La biblioteca di notte
di Alberto Manguel
Archinto Editore
Mi sento di ringraziare personalmente coloro che hanno sostenuto economicamente l'edizione di questo libro che altrimenti, per dirla con l'autore stesso “languirebbe ancora nel futuro”.E sarebbe stato un vero sacrilegio!E' un libro sui libri ed in particolare sui luoghi consacrati ai libri, le biblioteche. Scritto con la passione e la competenza di un saggista dotto ma con la capacità di un romanziere nato, in grado di rendere leggero ed accattivante un argomento serio ed importante. Intanto il ruolo del lettore nei confronti del libro, ovvero “ogni lettore esiste per assicurare ad un certo libro una piccola immortalità. La lettura è, in tal senso, un rito di rinascita”. In secondo luogo il ruolo del libro nei confronti del lettore.“Habent sua fata libelli” ovvero i libri hanno il loro proprio destino. Manguel per i suoi dice: “alcuni dei miei libri hanno atteso mezzo secolo per approdare a questo sperduto angolo della Francia dove, a quanto pare, erano destinati”. E poi il ruolo della biblioteca nei confronti sia del libro che del lettore, che fa amare Manguel quando dice che “sfogliare un libro o aggirarsi tra gli scaffali è un aspetto intimo della lettura”. E' vero, perlomeno è ciò che capita anche a me. Il racconto delle biblioteche visto sotto diverse angolature: mito, ordine, spazio, potere, forma, laboratorio, immaginazione etc. si conclude con la storia della biblioteca personale dell'autore. “Ho trovato i miei libri, ho trovato il posto dove sistemarli, ho trovato la pace in un luogo illuminato nell'oscurità all'esterno”. Quindi, come disse Penelope Fitzgerald, se la storia è iniziata con un ritrovamento “la mia storia deve finire con una ricerca. Ma cosa cerco? Non cerco rivelazioni di sorta. Non cerco una conoscenza, oltre a quella che in qualche modo segreto già ho. Non cerco un'illuminazione, a cui non posso ragionevolmente aspirare. Non cerco esperienza, perché alla fine posso essere consapevole soltanto di ciò che è già in me. E allora, giunto ormai alla fine della storia della mia biblioteca, che cosa sto cercando? Consolazione, forse. Forse consolazione.”

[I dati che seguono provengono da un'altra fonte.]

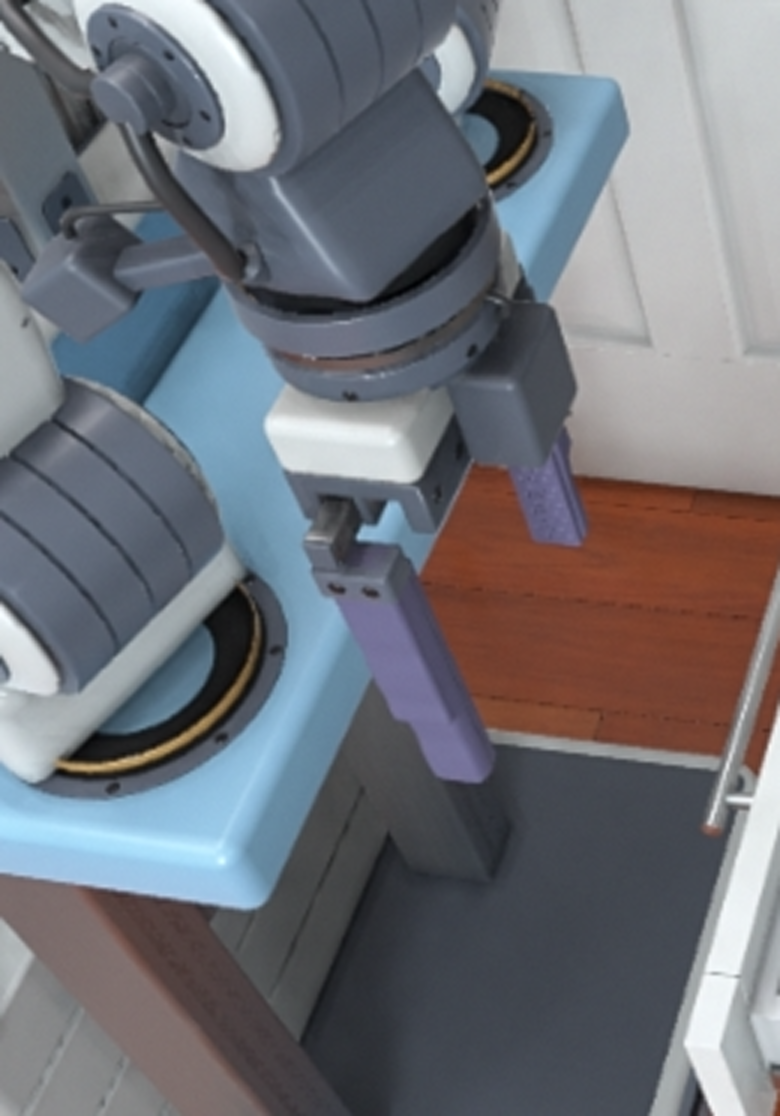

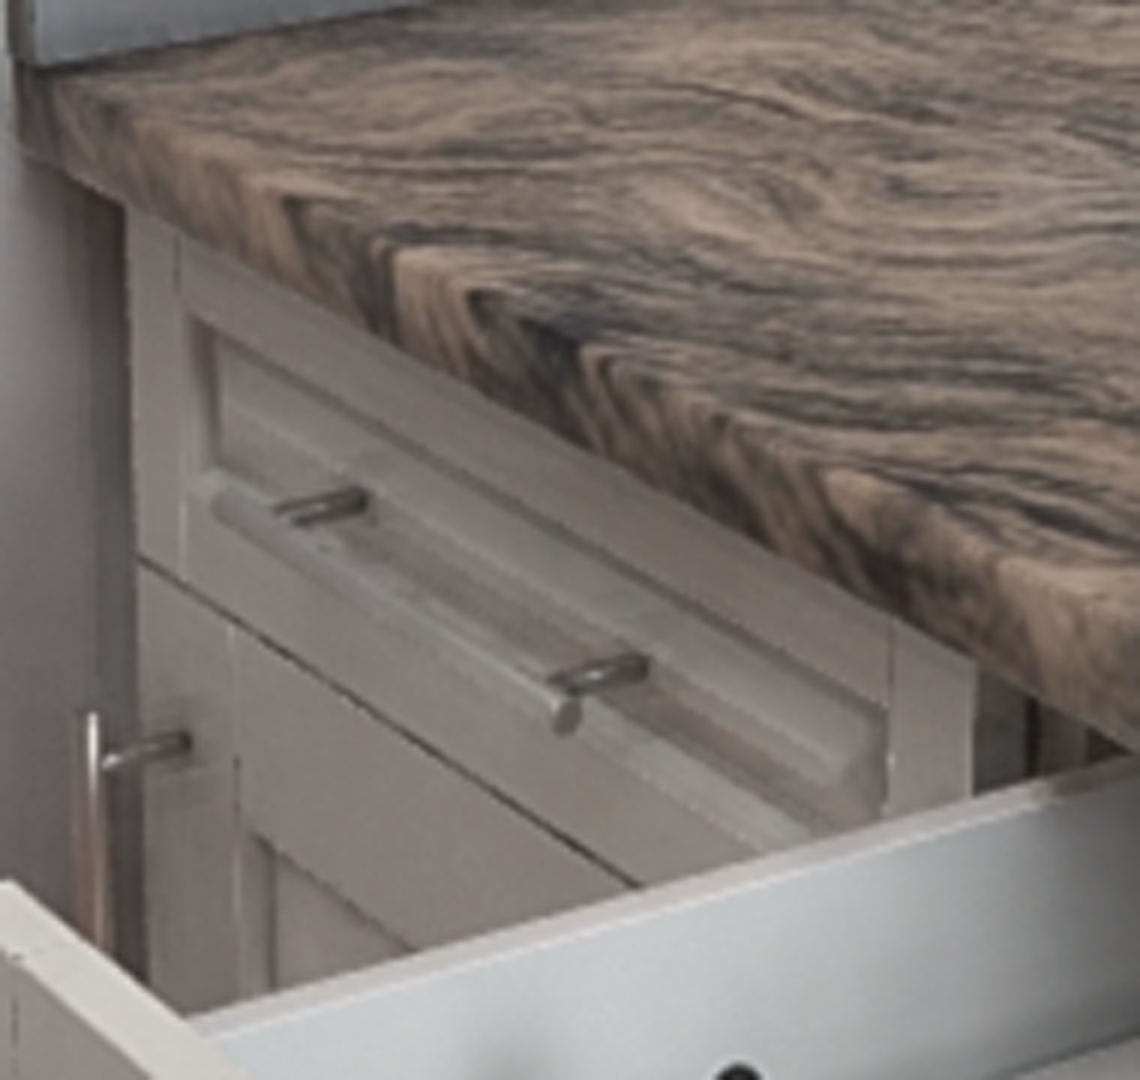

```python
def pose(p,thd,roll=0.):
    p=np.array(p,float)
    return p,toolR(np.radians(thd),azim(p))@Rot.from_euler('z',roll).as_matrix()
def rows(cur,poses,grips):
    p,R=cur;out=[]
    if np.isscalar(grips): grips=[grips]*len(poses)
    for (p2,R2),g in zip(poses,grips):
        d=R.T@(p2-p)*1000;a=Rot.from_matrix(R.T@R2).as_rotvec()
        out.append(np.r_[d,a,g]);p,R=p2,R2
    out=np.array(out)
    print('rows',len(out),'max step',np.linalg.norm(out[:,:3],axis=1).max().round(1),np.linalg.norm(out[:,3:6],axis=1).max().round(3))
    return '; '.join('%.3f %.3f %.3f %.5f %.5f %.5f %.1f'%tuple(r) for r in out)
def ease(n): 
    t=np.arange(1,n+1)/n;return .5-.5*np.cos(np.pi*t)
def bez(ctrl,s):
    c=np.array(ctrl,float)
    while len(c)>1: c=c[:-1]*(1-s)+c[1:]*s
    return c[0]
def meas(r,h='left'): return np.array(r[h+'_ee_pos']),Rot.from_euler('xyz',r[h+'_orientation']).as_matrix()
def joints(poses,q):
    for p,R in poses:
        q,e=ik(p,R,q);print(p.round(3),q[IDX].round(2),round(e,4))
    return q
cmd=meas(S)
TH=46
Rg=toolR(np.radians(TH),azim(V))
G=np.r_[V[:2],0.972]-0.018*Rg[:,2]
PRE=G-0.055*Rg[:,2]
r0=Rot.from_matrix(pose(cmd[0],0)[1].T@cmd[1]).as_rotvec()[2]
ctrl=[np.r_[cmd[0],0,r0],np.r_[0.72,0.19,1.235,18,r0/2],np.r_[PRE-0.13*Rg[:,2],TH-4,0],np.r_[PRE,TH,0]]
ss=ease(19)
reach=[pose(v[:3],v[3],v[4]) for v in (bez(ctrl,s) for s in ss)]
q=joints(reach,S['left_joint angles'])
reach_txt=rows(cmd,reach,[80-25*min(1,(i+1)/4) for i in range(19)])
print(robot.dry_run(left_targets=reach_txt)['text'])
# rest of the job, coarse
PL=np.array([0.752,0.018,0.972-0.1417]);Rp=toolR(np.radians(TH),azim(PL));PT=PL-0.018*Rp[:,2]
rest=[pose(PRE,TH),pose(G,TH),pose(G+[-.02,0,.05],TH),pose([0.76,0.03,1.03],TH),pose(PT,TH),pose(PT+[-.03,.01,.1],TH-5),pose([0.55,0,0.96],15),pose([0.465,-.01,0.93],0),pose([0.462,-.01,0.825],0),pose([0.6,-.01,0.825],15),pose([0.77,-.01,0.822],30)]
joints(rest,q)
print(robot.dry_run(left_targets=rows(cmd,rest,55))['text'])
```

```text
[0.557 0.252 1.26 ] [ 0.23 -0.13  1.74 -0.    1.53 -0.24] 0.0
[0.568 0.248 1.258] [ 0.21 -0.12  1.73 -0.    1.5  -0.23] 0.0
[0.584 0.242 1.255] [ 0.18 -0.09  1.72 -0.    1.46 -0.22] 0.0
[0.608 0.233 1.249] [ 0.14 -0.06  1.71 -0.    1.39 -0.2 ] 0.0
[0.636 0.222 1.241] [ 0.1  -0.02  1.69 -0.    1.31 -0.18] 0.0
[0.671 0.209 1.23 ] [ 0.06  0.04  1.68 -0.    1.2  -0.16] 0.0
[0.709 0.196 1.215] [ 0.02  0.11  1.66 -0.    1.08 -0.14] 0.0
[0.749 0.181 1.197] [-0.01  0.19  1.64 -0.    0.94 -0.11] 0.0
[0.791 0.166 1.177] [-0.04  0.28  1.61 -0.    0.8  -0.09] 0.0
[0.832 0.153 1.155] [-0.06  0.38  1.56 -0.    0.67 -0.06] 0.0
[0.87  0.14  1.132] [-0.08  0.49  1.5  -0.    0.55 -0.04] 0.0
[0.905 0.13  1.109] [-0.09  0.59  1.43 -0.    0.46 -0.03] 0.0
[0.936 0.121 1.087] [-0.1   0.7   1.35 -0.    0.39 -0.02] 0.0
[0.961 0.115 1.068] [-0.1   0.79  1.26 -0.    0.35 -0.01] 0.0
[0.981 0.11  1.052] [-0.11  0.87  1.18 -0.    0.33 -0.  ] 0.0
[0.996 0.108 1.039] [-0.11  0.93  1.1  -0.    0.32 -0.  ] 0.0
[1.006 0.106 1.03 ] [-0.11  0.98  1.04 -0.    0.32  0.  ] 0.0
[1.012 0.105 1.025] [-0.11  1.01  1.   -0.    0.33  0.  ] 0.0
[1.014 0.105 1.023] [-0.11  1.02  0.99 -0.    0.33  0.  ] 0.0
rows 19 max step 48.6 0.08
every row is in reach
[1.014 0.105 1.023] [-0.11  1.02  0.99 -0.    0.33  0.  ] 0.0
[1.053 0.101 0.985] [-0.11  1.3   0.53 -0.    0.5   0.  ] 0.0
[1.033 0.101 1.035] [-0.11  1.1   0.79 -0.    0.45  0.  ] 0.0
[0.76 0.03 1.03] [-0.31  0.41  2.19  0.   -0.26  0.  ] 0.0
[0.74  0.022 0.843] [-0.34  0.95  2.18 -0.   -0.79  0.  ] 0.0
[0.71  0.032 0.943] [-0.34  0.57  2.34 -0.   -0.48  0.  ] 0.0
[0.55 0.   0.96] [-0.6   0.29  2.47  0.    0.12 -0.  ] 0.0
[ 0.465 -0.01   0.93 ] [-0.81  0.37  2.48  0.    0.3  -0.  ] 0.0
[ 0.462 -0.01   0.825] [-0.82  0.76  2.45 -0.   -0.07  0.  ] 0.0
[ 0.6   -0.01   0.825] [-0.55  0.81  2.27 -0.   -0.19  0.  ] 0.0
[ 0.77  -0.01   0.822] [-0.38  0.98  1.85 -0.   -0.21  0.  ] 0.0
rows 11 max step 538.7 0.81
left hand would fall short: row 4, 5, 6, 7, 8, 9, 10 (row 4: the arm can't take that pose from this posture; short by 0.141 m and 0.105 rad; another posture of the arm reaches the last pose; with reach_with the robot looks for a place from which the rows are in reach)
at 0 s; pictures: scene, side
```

La biblioteca sul cammello
di Masha Hamilton
Garzanti
Ho comprato questo libro dopo aver letto quello di Manguel nel quale veniva accennato un episodio simile a quello raccontato qui. Manguel parla di “Biblioburro” ovvero di biblioteche itineranti a mezzo asini in Colombia. I libri vengono portati a dorso d’asino nei più sperduti villaggi del paese, lasciati per un certo periodo e poi recuparati per essere sostituiti da altri. Solo una volta un libro non è stato restituito, dice Manguel, era una traduzione spagnola dell'Iliade. Motivo, era troppo simile alla storia del loro paese, guerra, divinità irascibili, destino degli uomini etc. per lasciarselo portare via.Quando aggirandomi tra gli scaffali di una libreria di Milano ho visto “La biblioteca sul cammello” ho dovuto comprarlo. Ed è stato uno degli acquisto d'impulso più sensati degli ultimi anni, anche se non sapevo nulla dell'autrice. Un linguaggio dolce, metaforico, quello parlato dalla gente del bush. La saggezza che viene dalla fatica del vivere. Il conflitto costante tra tradizione e voglia di progresso. Il ricorso ad immagini ancestrali. Un libro pieno di poesia: "un'ondata di calore gli saettò dalle dita dei piedi alle guance per poi fermarsi, come acqua, appena dietro agli occhi". Se questo non è un modo poetico per definire la commozione, il pianto trattenuto!